I recently went to a party for the 1st time since lockdown began in March. I've been on a weight loss journey for a few years but most substantial progress had been during the lockdown period. I became less fat, more muscular, and happier with my body, and now I would actually consider myself a fit person, and definitely a healthy one.
Then this party came around. I try to believe that I'm an individual who does their progress for myself and only myself, but deep down I do crave a little bit of acknowledgement. But I would have been fine if I didn't receive any acknowledgement. What really broke me down was that I actually received multiple fat jokes. Comments on my size, stature, weight, all of it.

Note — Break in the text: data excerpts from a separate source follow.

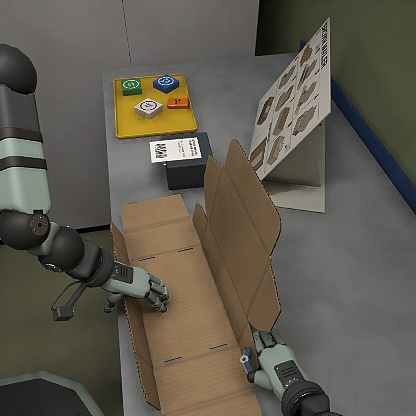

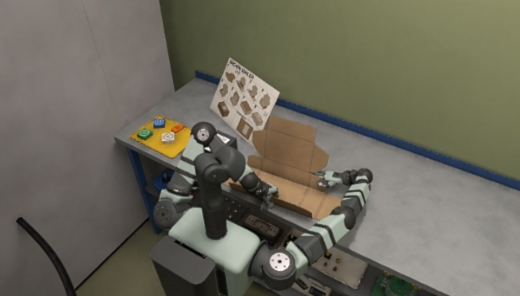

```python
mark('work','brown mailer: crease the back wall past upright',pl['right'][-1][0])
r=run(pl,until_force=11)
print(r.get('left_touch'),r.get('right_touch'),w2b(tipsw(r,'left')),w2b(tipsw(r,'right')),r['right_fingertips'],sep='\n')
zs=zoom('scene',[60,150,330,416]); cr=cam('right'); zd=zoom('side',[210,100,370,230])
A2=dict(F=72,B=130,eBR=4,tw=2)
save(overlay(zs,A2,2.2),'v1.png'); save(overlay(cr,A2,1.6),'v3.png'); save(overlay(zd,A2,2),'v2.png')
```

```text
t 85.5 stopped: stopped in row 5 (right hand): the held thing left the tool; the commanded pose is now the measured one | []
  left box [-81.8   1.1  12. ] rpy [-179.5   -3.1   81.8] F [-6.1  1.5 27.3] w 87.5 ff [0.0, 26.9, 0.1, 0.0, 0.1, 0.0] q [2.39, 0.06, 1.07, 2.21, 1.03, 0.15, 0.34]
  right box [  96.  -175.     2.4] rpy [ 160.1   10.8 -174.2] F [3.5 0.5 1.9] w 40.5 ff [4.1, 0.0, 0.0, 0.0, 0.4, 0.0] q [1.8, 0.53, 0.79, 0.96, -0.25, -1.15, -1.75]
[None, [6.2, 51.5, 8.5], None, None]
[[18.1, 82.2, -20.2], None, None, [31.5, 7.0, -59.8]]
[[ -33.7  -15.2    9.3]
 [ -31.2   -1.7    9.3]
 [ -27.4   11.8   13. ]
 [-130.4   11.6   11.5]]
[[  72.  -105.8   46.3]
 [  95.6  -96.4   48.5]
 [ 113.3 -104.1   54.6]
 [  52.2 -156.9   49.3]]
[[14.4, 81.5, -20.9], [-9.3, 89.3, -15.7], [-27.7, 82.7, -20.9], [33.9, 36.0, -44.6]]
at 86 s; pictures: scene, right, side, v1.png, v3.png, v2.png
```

Accompany this with my history of being a loner with very few friends and you end up with me having a breakdown, crying myself to sleep and starving myself into a 3000 calorie deficit out of pure sadness. I'm normally a confident person but this made me feel like all my progress is for nothing. It's caused a resurgence in depression and anxiety with me taking a day off of working out even though I normally would have gone. It hurt me more than any other feeling could.
My message with this post is simple; please encourage kindness. Love each other. We're all fighting our own fight and it's already hard as is. So please, if you know anyone who's undergone a weight loss journey, give them a hug and tell them you're proud. Give them a friend. They need it more than you could possibly imagine.
Stay strong kings and queens. Stay hard.